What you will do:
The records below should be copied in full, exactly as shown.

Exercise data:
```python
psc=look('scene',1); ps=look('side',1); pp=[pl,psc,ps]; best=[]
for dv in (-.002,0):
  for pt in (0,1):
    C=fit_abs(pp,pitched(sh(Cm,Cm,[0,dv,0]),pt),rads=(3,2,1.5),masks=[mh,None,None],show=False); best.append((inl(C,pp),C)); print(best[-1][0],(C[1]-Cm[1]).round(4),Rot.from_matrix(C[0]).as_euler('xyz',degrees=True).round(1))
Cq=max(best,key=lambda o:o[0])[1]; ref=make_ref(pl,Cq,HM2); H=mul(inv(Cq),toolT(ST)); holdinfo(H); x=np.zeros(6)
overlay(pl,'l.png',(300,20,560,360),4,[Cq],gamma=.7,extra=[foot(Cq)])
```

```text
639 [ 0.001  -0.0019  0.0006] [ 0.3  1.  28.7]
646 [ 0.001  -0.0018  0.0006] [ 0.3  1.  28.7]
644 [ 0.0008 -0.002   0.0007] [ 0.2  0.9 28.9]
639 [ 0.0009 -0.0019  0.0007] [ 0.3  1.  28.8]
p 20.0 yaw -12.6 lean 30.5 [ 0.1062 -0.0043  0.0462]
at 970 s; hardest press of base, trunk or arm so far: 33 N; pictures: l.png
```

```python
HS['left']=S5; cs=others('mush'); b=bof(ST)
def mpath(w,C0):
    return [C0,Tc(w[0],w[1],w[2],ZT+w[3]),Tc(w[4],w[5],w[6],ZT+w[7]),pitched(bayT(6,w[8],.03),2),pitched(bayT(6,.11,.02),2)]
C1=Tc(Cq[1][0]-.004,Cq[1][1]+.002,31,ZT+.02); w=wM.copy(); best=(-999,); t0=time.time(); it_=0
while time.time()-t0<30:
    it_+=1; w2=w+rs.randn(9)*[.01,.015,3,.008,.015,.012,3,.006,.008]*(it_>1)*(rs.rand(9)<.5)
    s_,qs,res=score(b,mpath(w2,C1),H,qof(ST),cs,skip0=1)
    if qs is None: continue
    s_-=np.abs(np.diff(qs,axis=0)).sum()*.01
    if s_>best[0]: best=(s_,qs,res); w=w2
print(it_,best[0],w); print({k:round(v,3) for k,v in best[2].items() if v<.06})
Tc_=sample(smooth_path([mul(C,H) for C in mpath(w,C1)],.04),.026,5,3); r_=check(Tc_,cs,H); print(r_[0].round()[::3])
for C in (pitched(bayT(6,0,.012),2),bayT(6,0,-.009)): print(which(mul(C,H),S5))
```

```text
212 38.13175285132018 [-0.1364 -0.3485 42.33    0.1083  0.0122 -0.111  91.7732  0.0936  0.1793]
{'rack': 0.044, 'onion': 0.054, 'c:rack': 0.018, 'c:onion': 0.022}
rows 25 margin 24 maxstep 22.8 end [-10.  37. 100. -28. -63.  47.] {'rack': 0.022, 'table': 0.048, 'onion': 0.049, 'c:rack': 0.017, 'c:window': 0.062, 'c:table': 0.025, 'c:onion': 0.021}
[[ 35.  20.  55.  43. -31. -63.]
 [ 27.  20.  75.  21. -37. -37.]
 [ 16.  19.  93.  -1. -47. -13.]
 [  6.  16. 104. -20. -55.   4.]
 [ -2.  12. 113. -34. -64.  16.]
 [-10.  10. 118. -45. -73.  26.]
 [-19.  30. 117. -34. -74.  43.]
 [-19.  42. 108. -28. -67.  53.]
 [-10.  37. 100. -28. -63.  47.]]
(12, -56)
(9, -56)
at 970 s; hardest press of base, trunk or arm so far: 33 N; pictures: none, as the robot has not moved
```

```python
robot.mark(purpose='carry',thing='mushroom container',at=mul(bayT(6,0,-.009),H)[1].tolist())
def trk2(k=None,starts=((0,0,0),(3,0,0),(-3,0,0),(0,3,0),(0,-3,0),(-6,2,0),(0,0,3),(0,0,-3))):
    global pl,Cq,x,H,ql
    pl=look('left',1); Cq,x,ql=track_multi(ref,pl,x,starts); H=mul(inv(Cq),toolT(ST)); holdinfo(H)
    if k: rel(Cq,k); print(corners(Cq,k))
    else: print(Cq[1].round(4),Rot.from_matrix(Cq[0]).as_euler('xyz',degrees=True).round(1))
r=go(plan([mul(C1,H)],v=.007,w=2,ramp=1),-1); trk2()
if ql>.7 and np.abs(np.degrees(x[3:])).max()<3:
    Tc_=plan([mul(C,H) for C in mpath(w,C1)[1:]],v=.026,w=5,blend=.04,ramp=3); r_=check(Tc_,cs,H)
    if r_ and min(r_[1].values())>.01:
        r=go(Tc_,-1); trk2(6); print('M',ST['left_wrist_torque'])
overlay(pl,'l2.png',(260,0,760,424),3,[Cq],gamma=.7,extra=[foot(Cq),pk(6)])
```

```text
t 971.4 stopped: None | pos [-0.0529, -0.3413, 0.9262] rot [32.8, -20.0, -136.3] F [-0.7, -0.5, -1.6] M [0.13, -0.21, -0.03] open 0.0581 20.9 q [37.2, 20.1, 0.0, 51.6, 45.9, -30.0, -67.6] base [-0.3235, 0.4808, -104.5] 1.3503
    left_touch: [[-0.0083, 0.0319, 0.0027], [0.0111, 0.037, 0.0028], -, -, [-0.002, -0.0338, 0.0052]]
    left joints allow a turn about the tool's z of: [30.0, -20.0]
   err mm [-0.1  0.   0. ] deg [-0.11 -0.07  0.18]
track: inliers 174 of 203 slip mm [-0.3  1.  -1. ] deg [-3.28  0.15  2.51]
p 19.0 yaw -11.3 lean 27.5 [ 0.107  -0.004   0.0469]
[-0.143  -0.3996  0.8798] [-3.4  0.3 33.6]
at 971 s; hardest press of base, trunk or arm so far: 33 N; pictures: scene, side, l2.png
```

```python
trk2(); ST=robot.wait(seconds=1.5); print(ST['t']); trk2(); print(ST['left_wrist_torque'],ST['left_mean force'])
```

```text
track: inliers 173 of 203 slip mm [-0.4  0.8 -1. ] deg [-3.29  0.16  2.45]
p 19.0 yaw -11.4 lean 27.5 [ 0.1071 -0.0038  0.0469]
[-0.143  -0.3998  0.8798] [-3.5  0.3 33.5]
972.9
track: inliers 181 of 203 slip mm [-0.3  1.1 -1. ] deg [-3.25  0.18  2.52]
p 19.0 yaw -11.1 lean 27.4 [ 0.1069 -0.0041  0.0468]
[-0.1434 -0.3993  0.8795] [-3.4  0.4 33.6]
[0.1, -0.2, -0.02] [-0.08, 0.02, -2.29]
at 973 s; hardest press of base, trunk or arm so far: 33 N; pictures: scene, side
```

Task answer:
```python
psc=look('scene',1); ps=look('side',1); pp=[pl,psc,ps]; best=[]
for dv in (-.002,0):
  for pt in (0,1):
    C=fit_abs(pp,pitched(sh(Cm,Cm,[0,dv,0]),pt),rads=(3,2,1.5),masks=[mh,None,None],show=False); best.append((inl(C,pp),C)); print(best[-1][0],(C[1]-Cm[1]).round(4),Rot.from_matrix(C[0]).as_euler('xyz',degrees=True).round(1))
Cq=max(best,key=lambda o:o[0])[1]; ref=make_ref(pl,Cq,HM2); H=mul(inv(Cq),toolT(ST)); holdinfo(H); x=np.zeros(6)
overlay(pl,'l.png',(300,20,560,360),4,[Cq],gamma=.7,extra=[foot(Cq)])
```

```text
639 [ 0.001  -0.0019  0.0006] [ 0.3  1.  28.7]
646 [ 0.001  -0.0018  0.0006] [ 0.3  1.  28.7]
644 [ 0.0008 -0.002   0.0007] [ 0.2  0.9 28.9]
639 [ 0.0009 -0.0019  0.0007] [ 0.3  1.  28.8]
p 20.0 yaw -12.6 lean 30.5 [ 0.1062 -0.0043  0.0462]
at 970 s; hardest press of base, trunk or arm so far: 33 N; pictures: l.png
```

```python
HS['left']=S5; cs=others('mush'); b=bof(ST)
def mpath(w,C0):
    return [C0,Tc(w[0],w[1],w[2],ZT+w[3]),Tc(w[4],w[5],w[6],ZT+w[7]),pitched(bayT(6,w[8],.03),2),pitched(bayT(6,.11,.02),2)]
C1=Tc(Cq[1][0]-.004,Cq[1][1]+.002,31,ZT+.02); w=wM.copy(); best=(-999,); t0=time.time(); it_=0
while time.time()-t0<30:
    it_+=1; w2=w+rs.randn(9)*[.01,.015,3,.008,.015,.012,3,.006,.008]*(it_>1)*(rs.rand(9)<.5)
    s_,qs,res=score(b,mpath(w2,C1),H,qof(ST),cs,skip0=1)
    if qs is None: continue
    s_-=np.abs(np.diff(qs,axis=0)).sum()*.01
    if s_>best[0]: best=(s_,qs,res); w=w2
print(it_,best[0],w); print({k:round(v,3) for k,v in best[2].items() if v<.06})
Tc_=sample(smooth_path([mul(C,H) for C in mpath(w,C1)],.04),.026,5,3); r_=check(Tc_,cs,H); print(r_[0].round()[::3])
for C in (pitched(bayT(6,0,.012),2),bayT(6,0,-.009)): print(which(mul(C,H),S5))
```

```text
212 38.13175285132018 [-0.1364 -0.3485 42.33    0.1083  0.0122 -0.111  91.7732  0.0936  0.1793]
{'rack': 0.044, 'onion': 0.054, 'c:rack': 0.018, 'c:onion': 0.022}
rows 25 margin 24 maxstep 22.8 end [-10.  37. 100. -28. -63.  47.] {'rack': 0.022, 'table': 0.048, 'onion': 0.049, 'c:rack': 0.017, 'c:window': 0.062, 'c:table': 0.025, 'c:onion': 0.021}
[[ 35.  20.  55.  43. -31. -63.]
 [ 27.  20.  75.  21. -37. -37.]
 [ 16.  19.  93.  -1. -47. -13.]
 [  6.  16. 104. -20. -55.   4.]
 [ -2.  12. 113. -34. -64.  16.]
 [-10.  10. 118. -45. -73.  26.]
 [-19.  30. 117. -34. -74.  43.]
 [-19.  42. 108. -28. -67.  53.]
 [-10.  37. 100. -28. -63.  47.]]
(12, -56)
(9, -56)
at 970 s; hardest press of base, trunk or arm so far: 33 N; pictures: none, as the robot has not moved
```

```python
robot.mark(purpose='carry',thing='mushroom container',at=mul(bayT(6,0,-.009),H)[1].tolist())
def trk2(k=None,starts=((0,0,0),(3,0,0),(-3,0,0),(0,3,0),(0,-3,0),(-6,2,0),(0,0,3),(0,0,-3))):
    global pl,Cq,x,H,ql
    pl=look('left',1); Cq,x,ql=track_multi(ref,pl,x,starts); H=mul(inv(Cq),toolT(ST)); holdinfo(H)
    if k: rel(Cq,k); print(corners(Cq,k))
    else: print(Cq[1].round(4),Rot.from_matrix(Cq[0]).as_euler('xyz',degrees=True).round(1))
r=go(plan([mul(C1,H)],v=.007,w=2,ramp=1),-1); trk2()
if ql>.7 and np.abs(np.degrees(x[3:])).max()<3:
    Tc_=plan([mul(C,H) for C in mpath(w,C1)[1:]],v=.026,w=5,blend=.04,ramp=3); r_=check(Tc_,cs,H)
    if r_ and min(r_[1].values())>.01:
        r=go(Tc_,-1); trk2(6); print('M',ST['left_wrist_torque'])
overlay(pl,'l2.png',(260,0,760,424),3,[Cq],gamma=.7,extra=[foot(Cq),pk(6)])
```

```text
t 971.4 stopped: None | pos [-0.0529, -0.3413, 0.9262] rot [32.8, -20.0, -136.3] F [-0.7, -0.5, -1.6] M [0.13, -0.21, -0.03] open 0.0581 20.9 q [37.2, 20.1, 0.0, 51.6, 45.9, -30.0, -67.6] base [-0.3235, 0.4808, -104.5] 1.3503
    left_touch: [[-0.0083, 0.0319, 0.0027], [0.0111, 0.037, 0.0028], -, -, [-0.002, -0.0338, 0.0052]]
    left joints allow a turn about the tool's z of: [30.0, -20.0]
   err mm [-0.1  0.   0. ] deg [-0.11 -0.07  0.18]
track: inliers 174 of 203 slip mm [-0.3  1.  -1. ] deg [-3.28  0.15  2.51]
p 19.0 yaw -11.3 lean 27.5 [ 0.107  -0.004   0.0469]
[-0.143  -0.3996  0.8798] [-3.4  0.3 33.6]
at 971 s; hardest press of base, trunk or arm so far: 33 N; pictures: scene, side, l2.png
```

```python
trk2(); ST=robot.wait(seconds=1.5); print(ST['t']); trk2(); print(ST['left_wrist_torque'],ST['left_mean force'])
```

```text
track: inliers 173 of 203 slip mm [-0.4  0.8 -1. ] deg [-3.29  0.16  2.45]
p 19.0 yaw -11.4 lean 27.5 [ 0.1071 -0.0038  0.0469]
[-0.143  -0.3998  0.8798] [-3.5  0.3 33.5]
972.9
track: inliers 181 of 203 slip mm [-0.3  1.1 -1. ] deg [-3.25  0.18  2.52]
p 19.0 yaw -11.1 lean 27.4 [ 0.1069 -0.0041  0.0468]
[-0.1434 -0.3993  0.8795] [-3.4  0.4 33.6]
[0.1, -0.2, -0.02] [-0.08, 0.02, -2.29]
at 973 s; hardest press of base, trunk or arm so far: 33 N; pictures: scene, side
```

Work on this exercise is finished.